MDaaS was founded in 2016 by CEO Oluwasoga Oni, Opeyemi Ologun, CFO Genevieve Barnard Oni, and Joseph McCord. The startup went through the
Massachusetts Institute of Technology Legatum Center for Development and Entrepreneurship, Weetracker reports.

The startup was part of the inaugural TechStars Impact class of 2018, according to Forbes.

Based in Autin, Texas, TechStars is an accelerator that hosts three-month programs for global tech startups that are focused on addressing a social or environmental problem.

Nigerian healthtech firm on a mission

MDaaS was created to address the lack of high-quality, affordable diagnostic services available for low and middle-income sub-Saharan Africans, IAfrikan reports.

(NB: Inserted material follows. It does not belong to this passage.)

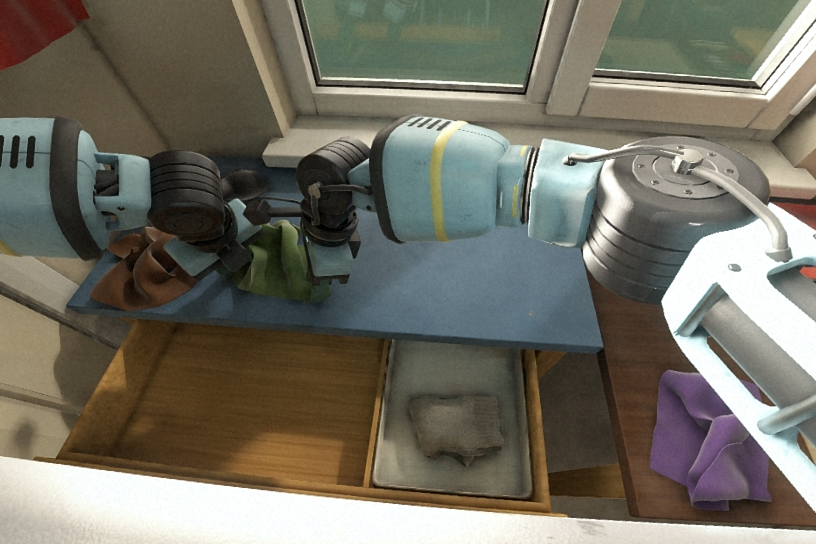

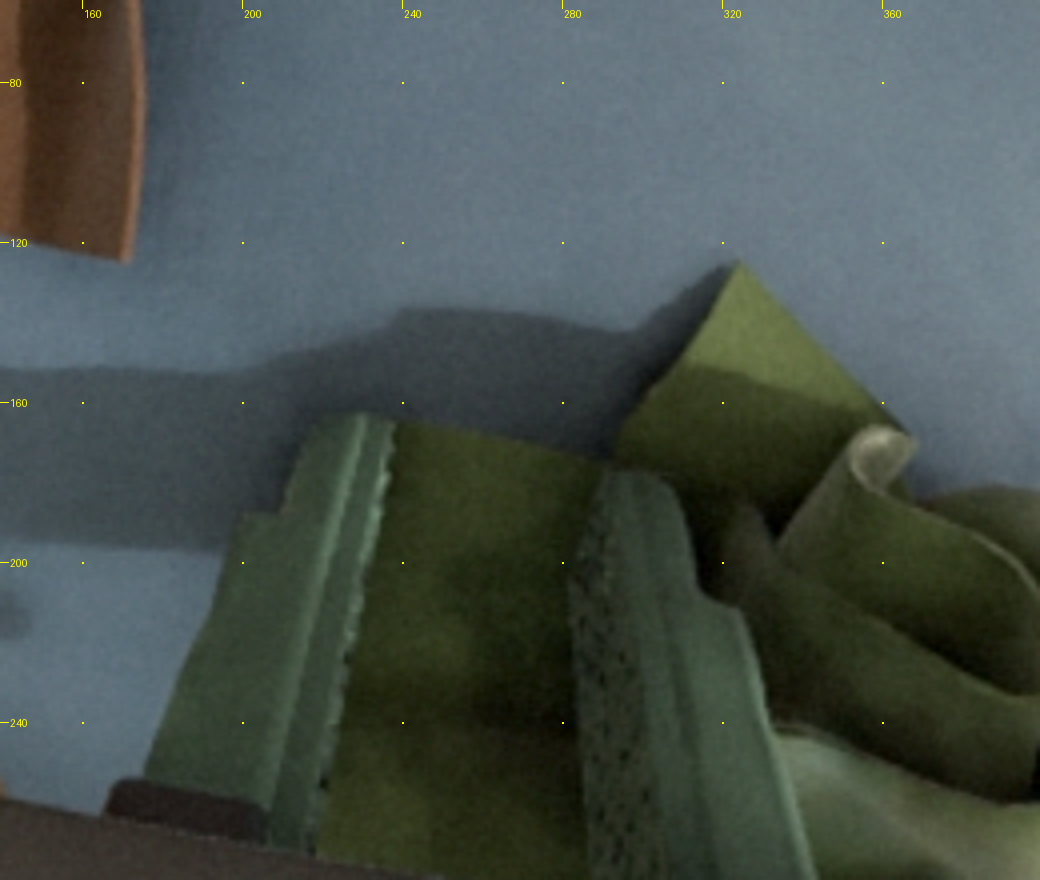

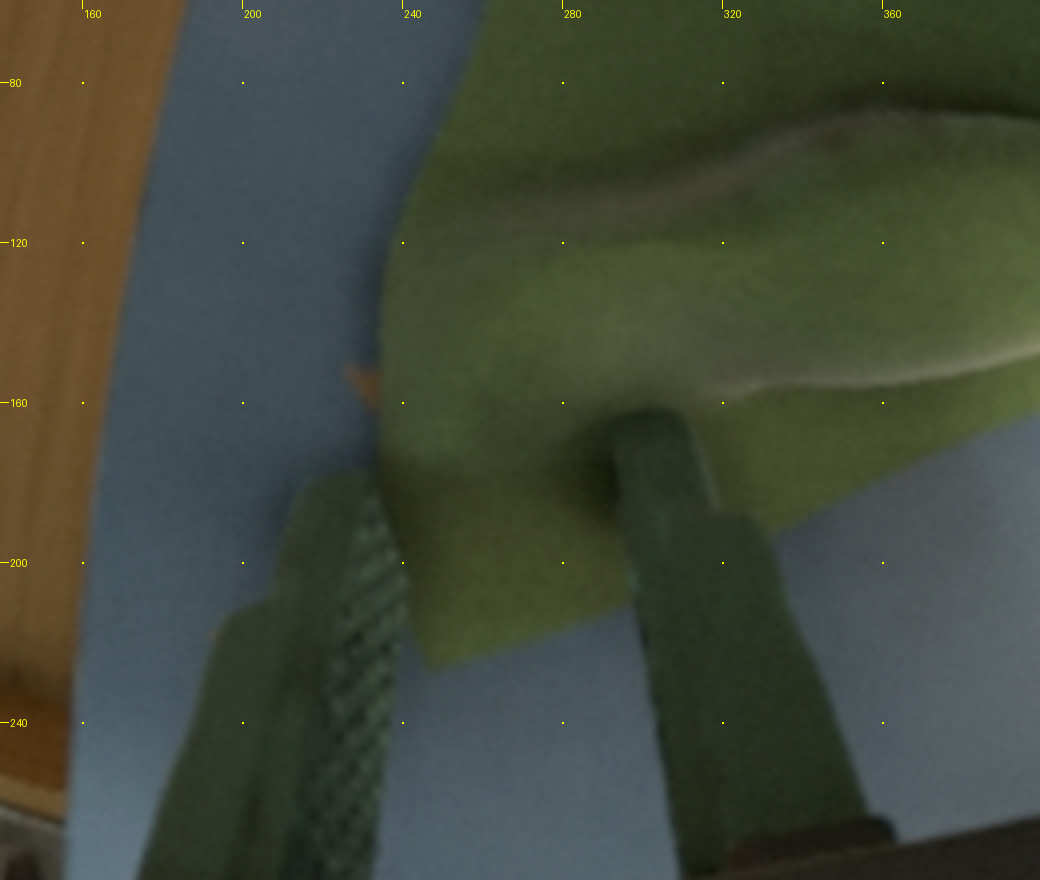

Oluwasoga Oni’s father was a doctor at a small hospital in Nigeria and seeing the bad state of healthcare and his father’s struggle with broken equipment motivated the startup’s CEO to improve access for all people regardless of income level.

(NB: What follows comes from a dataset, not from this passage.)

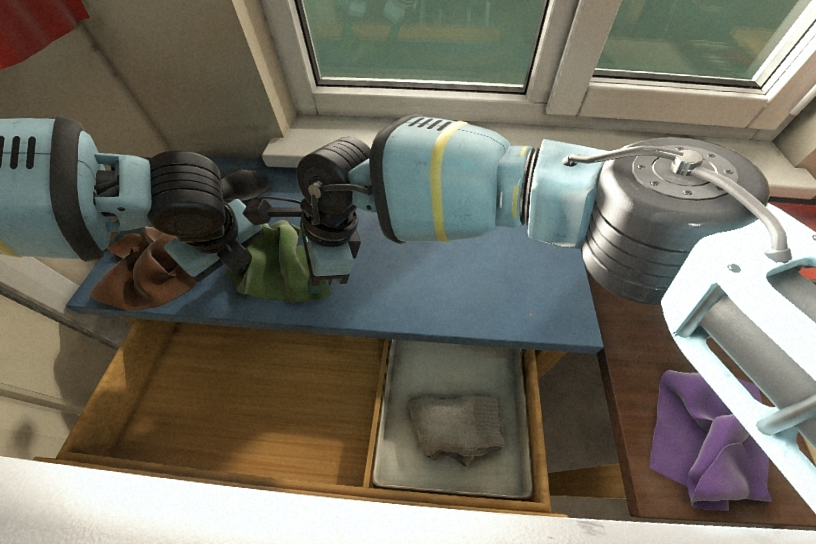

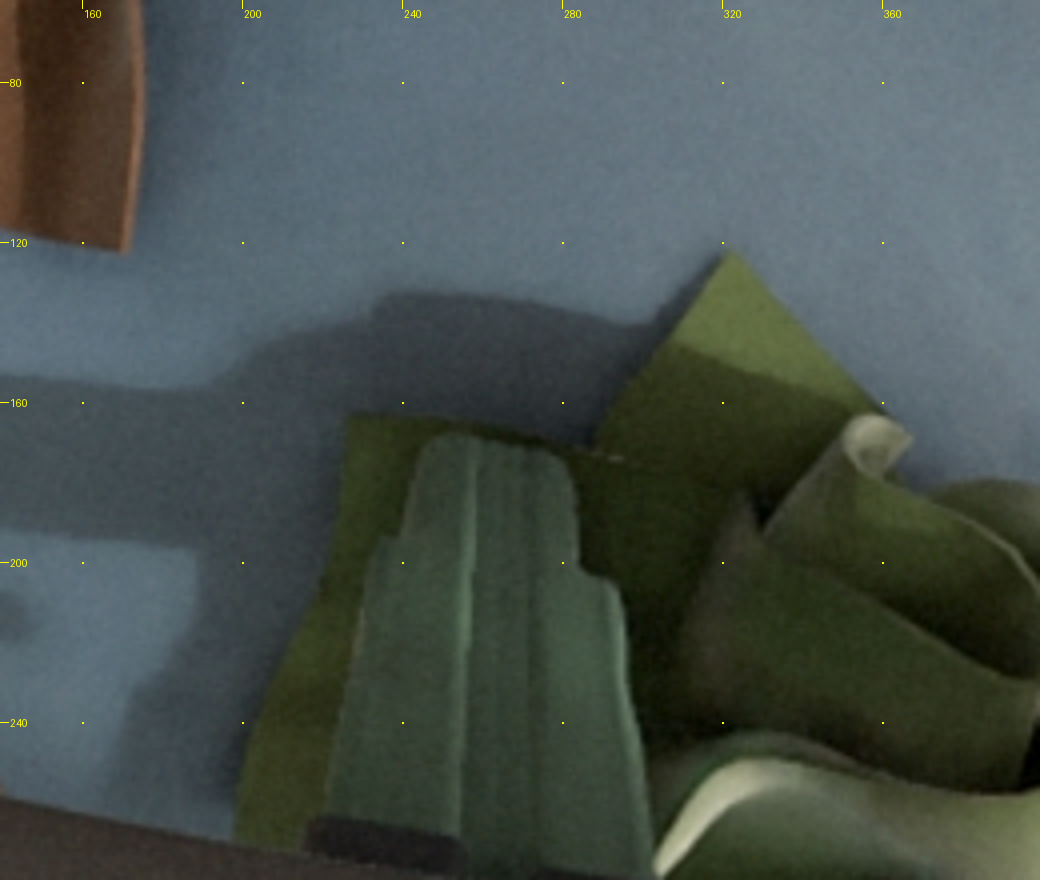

Health services are unaffordable for most Nigerians, and expensive out-of-pocket costs discourage patients from visiting or making use of them.

MDaas says it is able to offer more affordable services than the current healthcare system by introducing software, designing its centers more efficiently, investing heavily in an integrated supply chain, and sharing resources across locations, Medium reports.

MDaaS plans to use the funding to scale its diagnostic center business model. The firm has just one diagnostic center in Ibadan which has served more than 9,000 patients, according to Ventureburn.

The company expects to open 100 additional centers in Nigeria and West Africa over the next five years by partnering with and bolstering poorly-equipped hospitals and clinics with state-of-the-art technology, AltAfrica reports.